She expands on some of the bigger questions about being a writer. “What I find most striking about this life is that there’s a combination of an enormous amount of solitude, which is necessary and suits me up to a point but which also had to be managed – and then there are these periods – like now – of enormous extraversion. I write only in the mornings. I get the kids off and organised and then I go and work. I lose concentration every couple of hours so I have to have a coffee or whatever it is, and then do five-six hours, and after that I do some sort of exercise.”

I suggest that with writing, you’re never off; as a trained observer you never stop noticing or filing away something, so it’s never a job that you leave.

“But you don’t want to,” she says, “because in that process you feel you’re living properly, that you’re fully aware, you’re fully watching what you’re doing. I’m never more happy – and it doesn’t happen all the time – than when I’m really working on something and I know what the spine of it is, you get this sense, some kind of mania, where many things that you notice all around you are somehow relevant and they’re going to fit right into this thing that you’re doing … That’s a very intense feeling. It’s like you’re properly tapped into life in some way. Whereas when I’m not writing, I’m not tapped in properly.

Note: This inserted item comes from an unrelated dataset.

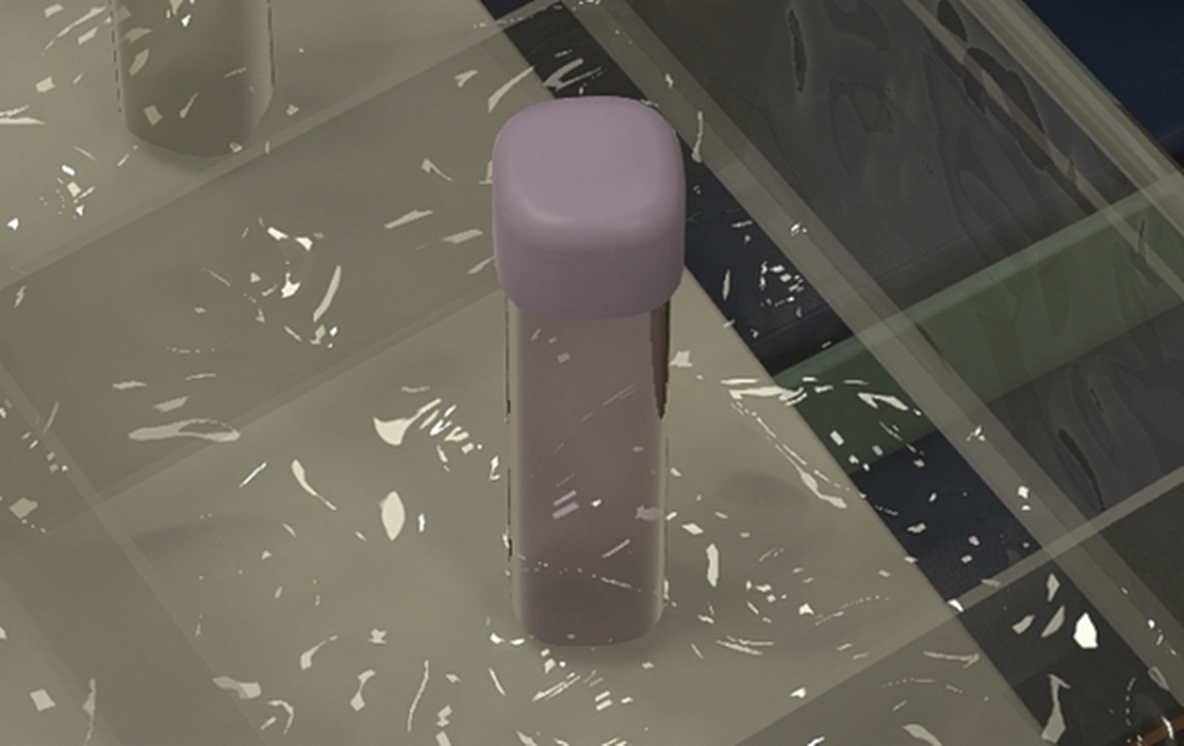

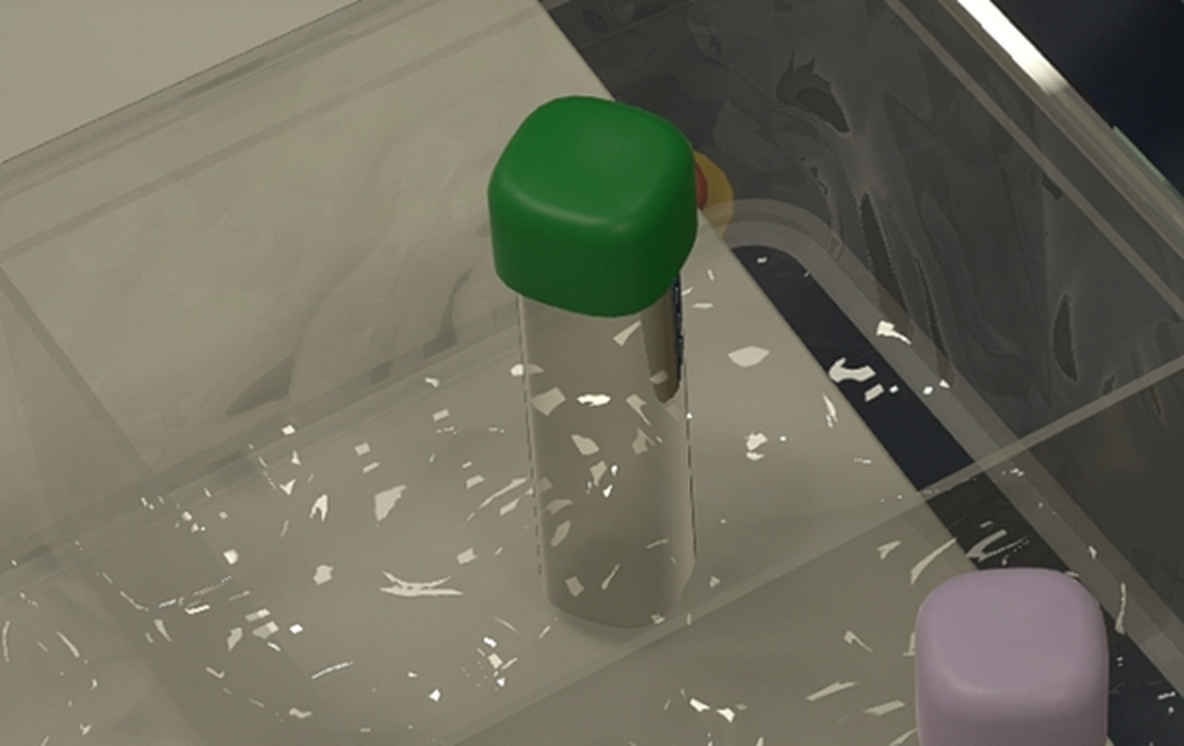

“I feel I’m incredibly fortunate with the success I’ve had because it means that people will read these books, and that’s what you most want; you want to tell a story that you think is important and you feel should exist in the world. You want also to be making some kind of beautiful object, something of pleasure or some kind of enchantment or some kind of connection with people.

“It’s not like I didn’t try to have a proper job. I did a law degree and I worked as an international lawyer in human-rights law and treaty negotiations under the Keating administration in Canberra for a couple of years.”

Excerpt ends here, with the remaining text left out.